A final version of the report, by BioResource Consultants of Ojai, California, is due out later this month, but its primary conclusions are unlikely to change. It finds that the number of wind turbines in a specific location -- there are about 5400 turbines spread across the hills at Altamont Pass -- is less important when predicting the number of birds killed by rotors than is the total swept area of the rotors. Repowering involves the removal of wind turbines installed in the 1980s and 1990s and their replacement by larger turbines, resulting in a reduction in the number of machines by as much as ten to 15 times. But the total swept area of the larger and more efficient wind turbines would remain the same as that of the many smaller machines, the report concludes.

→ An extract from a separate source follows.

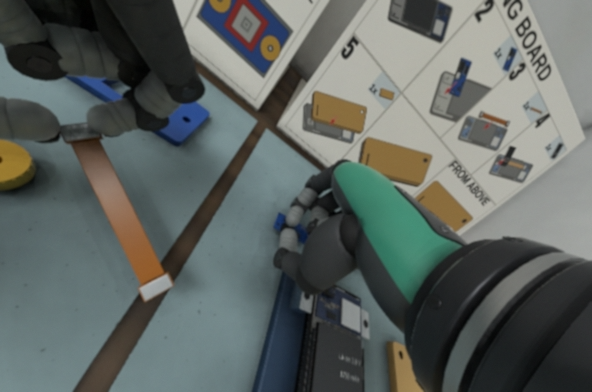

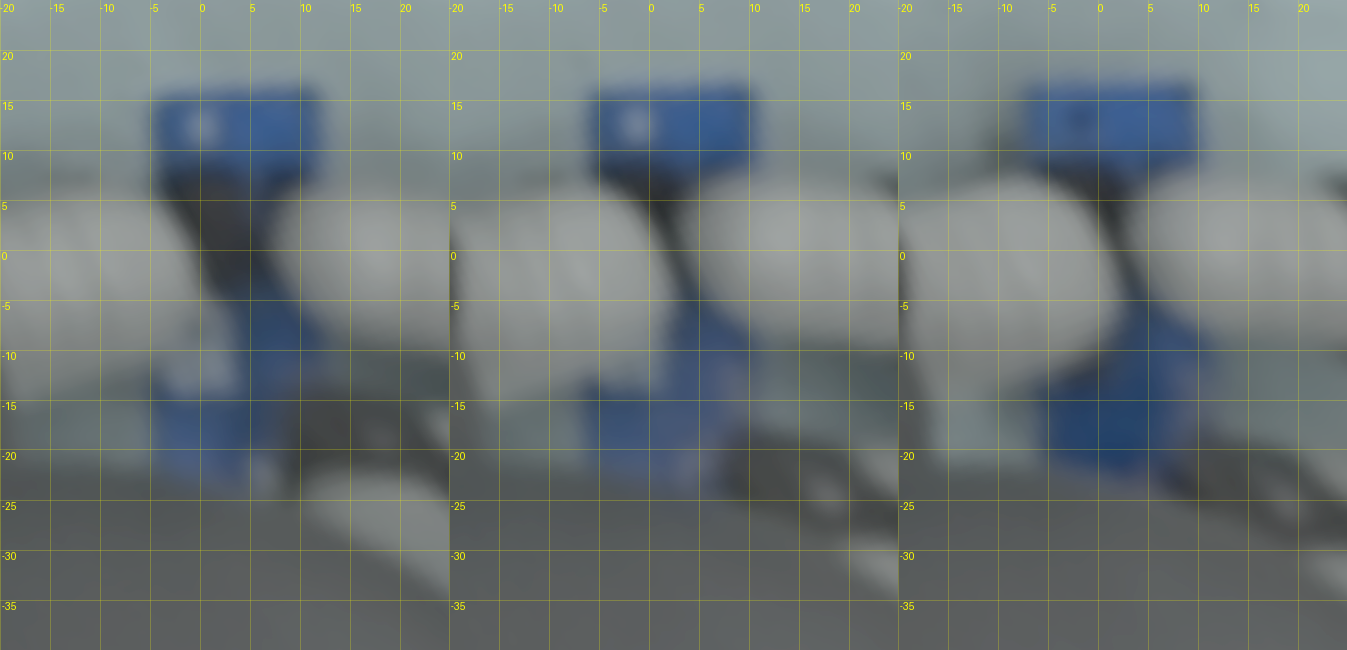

The report also says that the use of tubular towers instead of the lattice towers common at Altamont does not reduce the danger to birds. "Based on these two factors, one could presume that there will be little effect on the number of bird kills in the Altamont," says Karin Sinclair of the National Renewable Energy Laboratory. How the new turbines are sited, however, could have an impact on avian deaths in the pass, she says.

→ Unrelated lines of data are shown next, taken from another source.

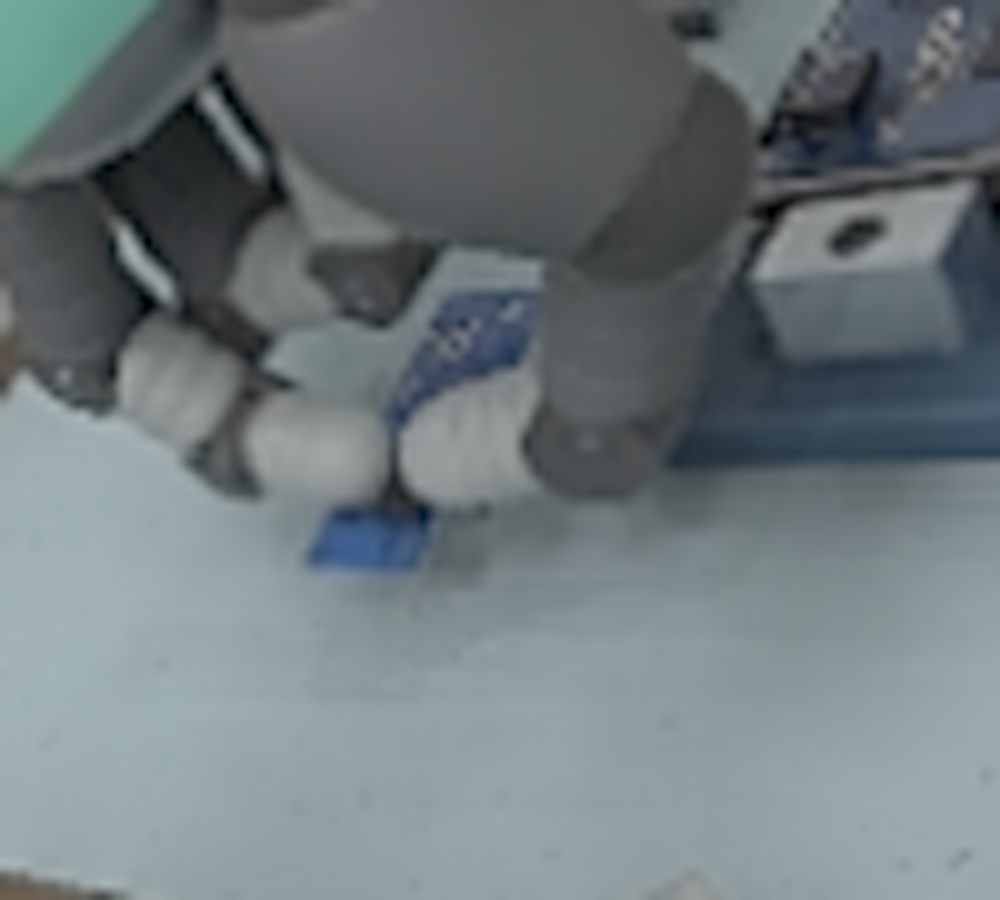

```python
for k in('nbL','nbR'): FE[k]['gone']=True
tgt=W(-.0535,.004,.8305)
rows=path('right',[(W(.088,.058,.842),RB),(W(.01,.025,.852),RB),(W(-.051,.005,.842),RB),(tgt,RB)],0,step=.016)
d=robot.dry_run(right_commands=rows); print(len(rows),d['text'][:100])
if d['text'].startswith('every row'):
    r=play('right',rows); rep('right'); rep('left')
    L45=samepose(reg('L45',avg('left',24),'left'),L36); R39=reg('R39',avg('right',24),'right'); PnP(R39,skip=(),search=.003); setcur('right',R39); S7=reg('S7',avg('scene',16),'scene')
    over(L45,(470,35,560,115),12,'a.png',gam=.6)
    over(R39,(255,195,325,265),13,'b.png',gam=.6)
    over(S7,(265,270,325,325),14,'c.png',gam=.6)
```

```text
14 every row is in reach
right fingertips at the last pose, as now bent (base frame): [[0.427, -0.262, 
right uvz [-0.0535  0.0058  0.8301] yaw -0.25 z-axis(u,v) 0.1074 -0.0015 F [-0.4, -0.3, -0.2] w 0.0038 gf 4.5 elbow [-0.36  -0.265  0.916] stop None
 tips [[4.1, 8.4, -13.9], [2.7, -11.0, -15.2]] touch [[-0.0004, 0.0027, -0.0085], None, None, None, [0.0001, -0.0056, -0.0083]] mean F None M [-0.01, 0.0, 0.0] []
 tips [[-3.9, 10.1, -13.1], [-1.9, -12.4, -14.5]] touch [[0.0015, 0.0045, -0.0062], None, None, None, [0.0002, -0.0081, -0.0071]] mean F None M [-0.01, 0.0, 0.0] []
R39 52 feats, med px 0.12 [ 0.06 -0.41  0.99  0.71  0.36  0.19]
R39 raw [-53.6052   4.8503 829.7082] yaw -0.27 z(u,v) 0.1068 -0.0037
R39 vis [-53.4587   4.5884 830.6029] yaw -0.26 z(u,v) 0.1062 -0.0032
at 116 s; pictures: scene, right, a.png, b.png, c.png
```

Jeff Miller of the Center for Biological Diversity (CBD) says location issues are paramount. His group filed a lawsuit in January against FPL Group Inc, parent company of FPL Energy, and NEG Micon, FPL's partner in its Altamont Pass Wind Resource Center (WRC) holdings (Windpower Monthly, February 2004). CBD claims WRC turbines kill too many raptors, most of which are protected by state and federal wildlife agencies and by federal law.
Miller says the group filed the lawsuit because Alameda County's East County Board of Zoning Adjustments approved new long term conditional use permits for Altamont Pass wind farms without requiring a plan to tackle the avian mortality problem. The board finished approving all the permits in January.

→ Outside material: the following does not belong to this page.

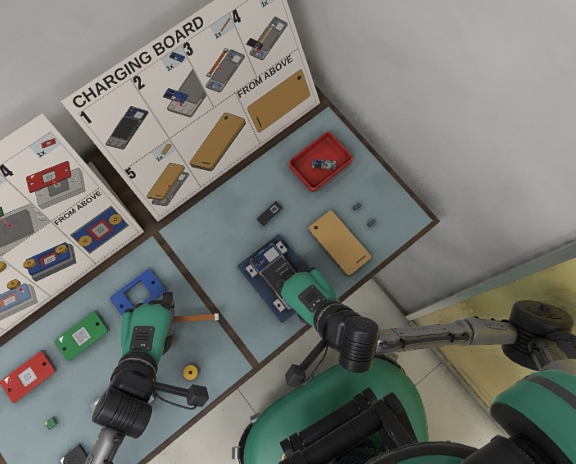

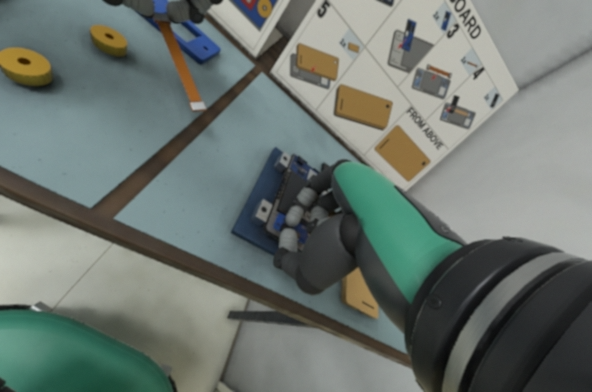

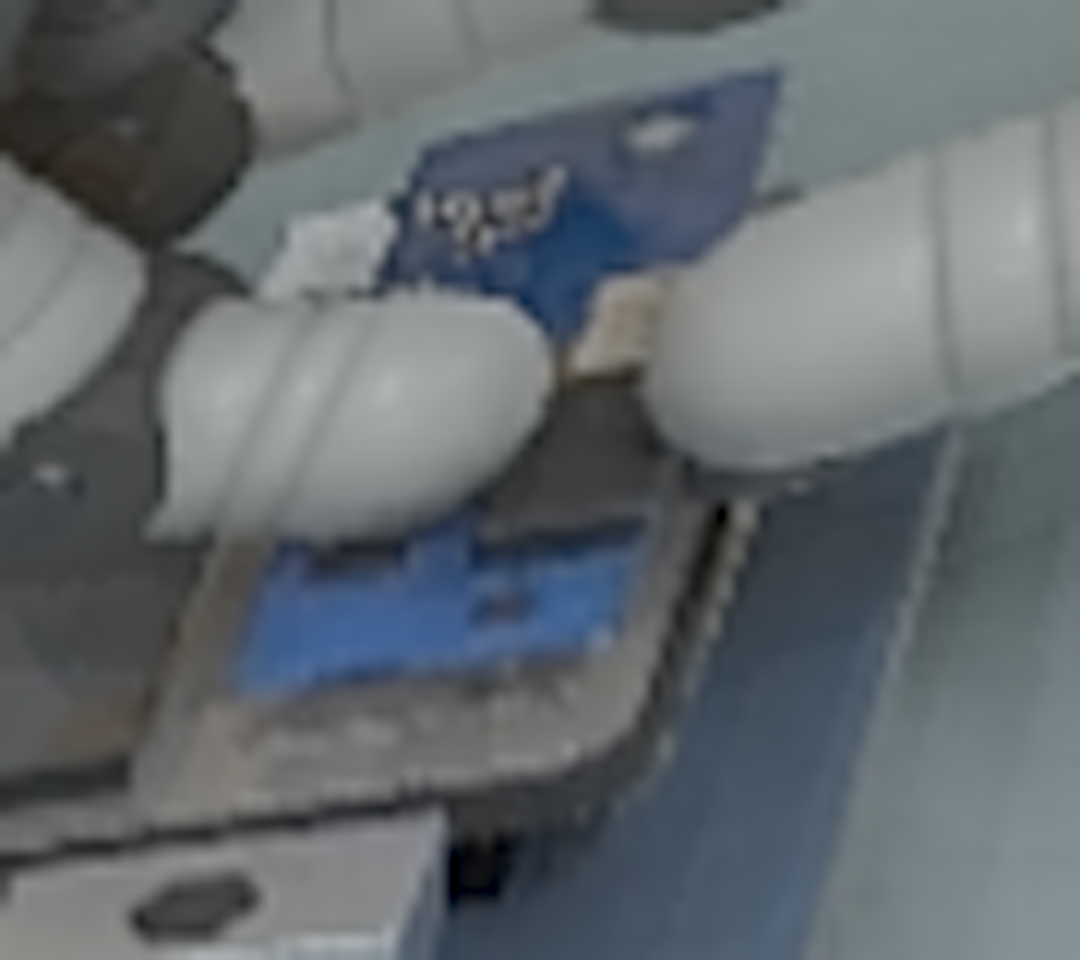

"It definitely was a mistake" to build the wind farm at Altamont Pass, he says. "But that's not to suggest it should be shut down," adding: "There are some lessons to be learned from this by the wind industry." The report, he says, could have an influence on how repowered turbines come online, but during repowering the wind industry could also use it as a way to study turbine size, location and groupings to see what is lethal to birds and what is not.
Removing the most lethal turbines would be a big step, Miller says. In addition, he suggests changing grassland management and attempting to site turbines with each species of bird in mind. Some birds like the valleys and dips in the landscapes, while others, such as golden eagles, like the ridge tops. With these siting changes, he predicts bird mortality would drop 30% to 50%.
What the industry finds in its avian research in the Altamont Pass could be applied to other areas, says Sinclair. Although the research is specific to the Altamont area, "We believe the findings may have broad applications for future facilities around the world, or so we hope. In other words, proper siting appears to be key to minimising avian impacts."
Based on five years of studies and avian surveys, the report also concludes that the number of birds killed by wind turbines at Altamont Pass is twice as many as previously reported. Previous reports pegged the total deaths since the project's construction at about 10,000 birds, but the report says as many as 20,000 would be a more accurate number of bird deaths.